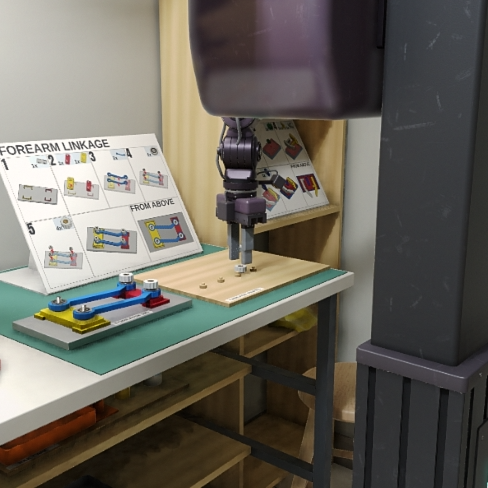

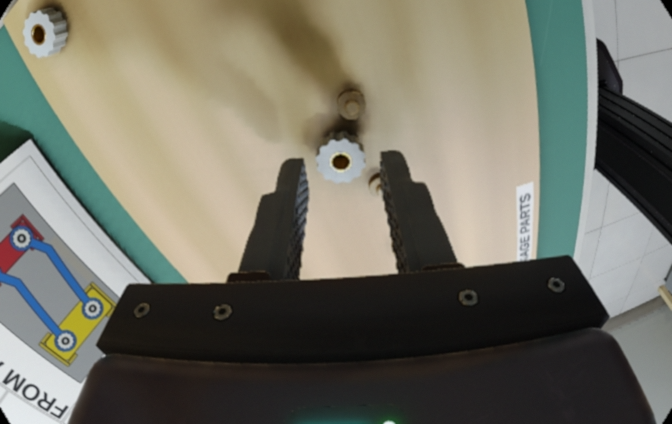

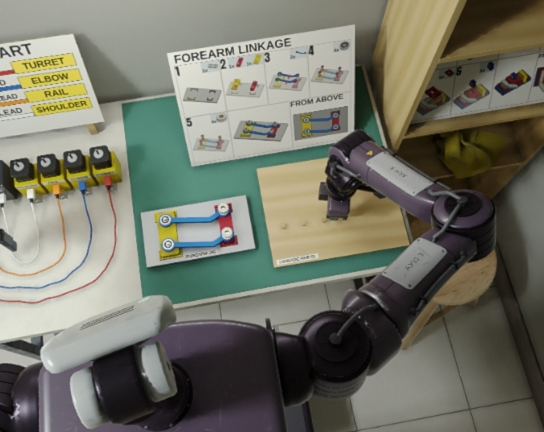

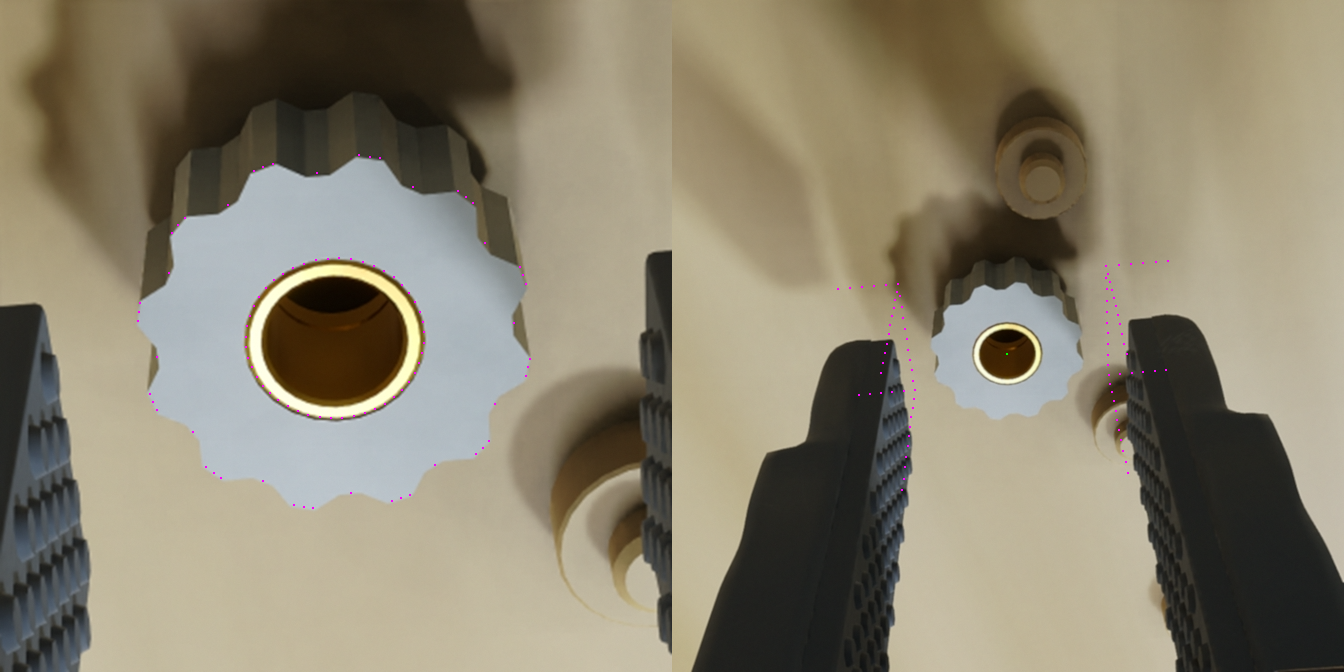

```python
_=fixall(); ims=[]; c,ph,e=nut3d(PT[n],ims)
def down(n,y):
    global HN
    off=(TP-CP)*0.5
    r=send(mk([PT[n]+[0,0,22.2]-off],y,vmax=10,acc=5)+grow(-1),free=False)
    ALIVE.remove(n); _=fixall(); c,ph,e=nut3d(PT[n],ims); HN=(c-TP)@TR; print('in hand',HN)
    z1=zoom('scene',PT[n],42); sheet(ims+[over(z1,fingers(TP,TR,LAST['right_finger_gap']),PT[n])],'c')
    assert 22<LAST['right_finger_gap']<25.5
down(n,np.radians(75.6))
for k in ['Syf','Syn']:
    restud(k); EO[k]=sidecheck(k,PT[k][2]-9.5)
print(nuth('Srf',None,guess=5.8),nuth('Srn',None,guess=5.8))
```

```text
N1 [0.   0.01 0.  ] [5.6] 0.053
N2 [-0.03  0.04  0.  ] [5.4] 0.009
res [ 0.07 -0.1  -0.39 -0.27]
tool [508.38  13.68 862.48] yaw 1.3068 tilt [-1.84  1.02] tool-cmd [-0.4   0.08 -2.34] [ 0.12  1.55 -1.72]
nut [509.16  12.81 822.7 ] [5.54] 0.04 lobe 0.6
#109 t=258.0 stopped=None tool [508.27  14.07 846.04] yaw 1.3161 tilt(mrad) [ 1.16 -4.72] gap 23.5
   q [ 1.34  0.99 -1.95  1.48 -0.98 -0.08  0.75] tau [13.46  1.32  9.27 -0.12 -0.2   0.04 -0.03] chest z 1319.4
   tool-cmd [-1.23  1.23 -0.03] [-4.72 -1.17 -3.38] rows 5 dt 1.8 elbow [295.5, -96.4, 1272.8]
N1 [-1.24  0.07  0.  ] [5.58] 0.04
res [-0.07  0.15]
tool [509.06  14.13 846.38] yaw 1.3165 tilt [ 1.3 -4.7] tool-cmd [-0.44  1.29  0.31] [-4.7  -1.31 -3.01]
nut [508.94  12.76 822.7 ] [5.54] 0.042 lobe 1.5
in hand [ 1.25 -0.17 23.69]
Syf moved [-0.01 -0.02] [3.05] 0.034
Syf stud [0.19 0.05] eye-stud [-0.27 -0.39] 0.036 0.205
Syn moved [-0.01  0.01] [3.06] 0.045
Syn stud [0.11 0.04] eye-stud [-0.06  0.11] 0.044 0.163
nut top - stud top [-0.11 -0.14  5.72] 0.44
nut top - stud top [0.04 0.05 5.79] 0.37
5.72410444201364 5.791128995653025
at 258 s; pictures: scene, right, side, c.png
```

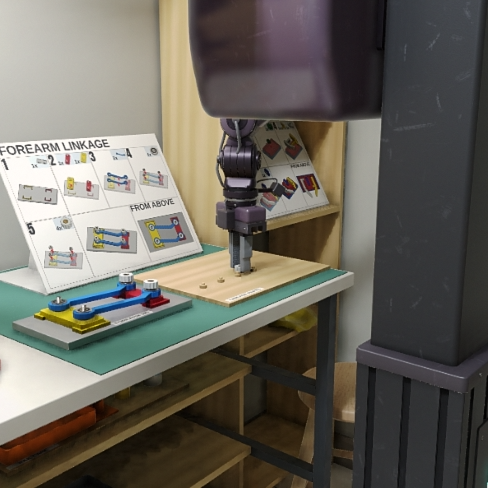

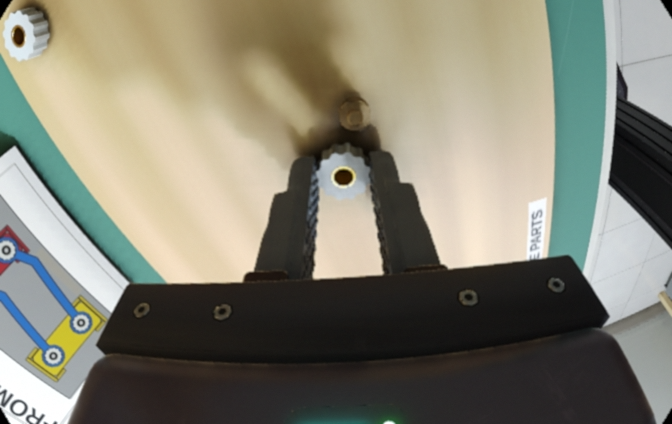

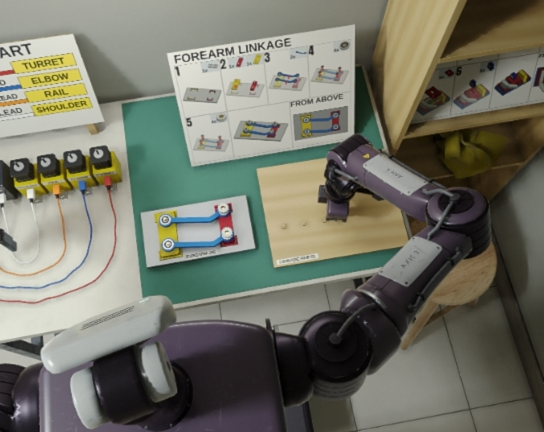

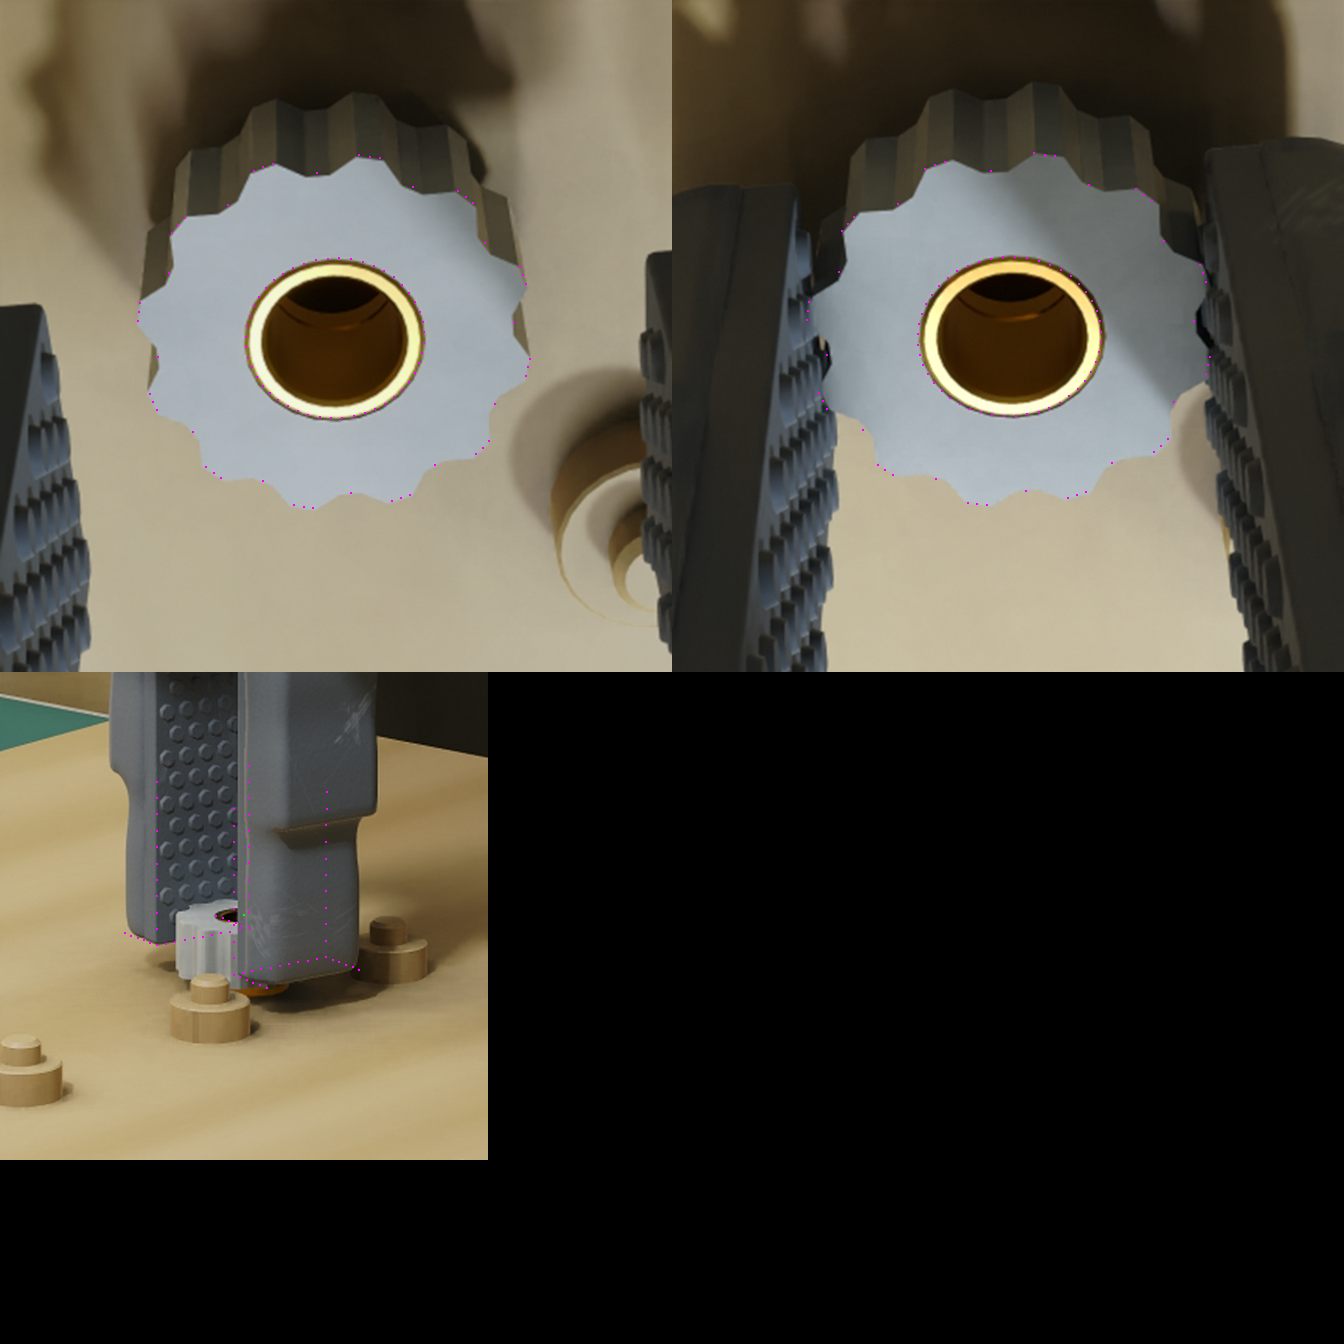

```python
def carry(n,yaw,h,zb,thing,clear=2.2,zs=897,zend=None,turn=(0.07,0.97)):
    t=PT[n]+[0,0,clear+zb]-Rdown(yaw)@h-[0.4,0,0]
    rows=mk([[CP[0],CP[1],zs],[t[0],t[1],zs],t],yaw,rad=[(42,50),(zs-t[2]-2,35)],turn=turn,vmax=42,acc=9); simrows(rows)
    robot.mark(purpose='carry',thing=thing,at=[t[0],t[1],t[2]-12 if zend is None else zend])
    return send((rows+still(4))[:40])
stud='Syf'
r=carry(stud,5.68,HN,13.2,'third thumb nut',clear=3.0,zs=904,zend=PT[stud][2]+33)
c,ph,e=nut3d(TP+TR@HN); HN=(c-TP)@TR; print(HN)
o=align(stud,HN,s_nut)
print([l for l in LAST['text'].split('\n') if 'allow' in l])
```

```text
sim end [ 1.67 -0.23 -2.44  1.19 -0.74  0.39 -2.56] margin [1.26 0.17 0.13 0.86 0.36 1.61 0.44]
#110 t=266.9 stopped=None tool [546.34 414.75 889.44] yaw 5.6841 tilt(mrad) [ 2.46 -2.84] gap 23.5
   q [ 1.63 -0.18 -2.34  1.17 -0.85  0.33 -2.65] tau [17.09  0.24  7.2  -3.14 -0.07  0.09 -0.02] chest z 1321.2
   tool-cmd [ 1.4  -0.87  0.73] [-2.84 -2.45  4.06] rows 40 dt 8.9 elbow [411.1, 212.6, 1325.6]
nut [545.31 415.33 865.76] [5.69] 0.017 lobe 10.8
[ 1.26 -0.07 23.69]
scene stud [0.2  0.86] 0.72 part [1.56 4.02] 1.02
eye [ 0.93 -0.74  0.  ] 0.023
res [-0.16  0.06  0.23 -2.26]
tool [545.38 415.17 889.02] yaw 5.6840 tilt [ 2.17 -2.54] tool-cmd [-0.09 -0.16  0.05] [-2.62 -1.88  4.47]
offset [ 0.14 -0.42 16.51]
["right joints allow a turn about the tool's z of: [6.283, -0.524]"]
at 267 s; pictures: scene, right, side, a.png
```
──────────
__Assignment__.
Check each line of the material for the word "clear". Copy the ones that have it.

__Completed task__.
def carry(n,yaw,h,zb,thing,clear=2.2,zs=897,zend=None,turn=(0.07,0.97)):
    t=PT[n]+[0,0,clear+zb]-Rdown(yaw)@h-[0.4,0,0]
r=carry(stud,5.68,HN,13.2,'third thumb nut',clear=3.0,zs=904,zend=PT[stud][2]+33)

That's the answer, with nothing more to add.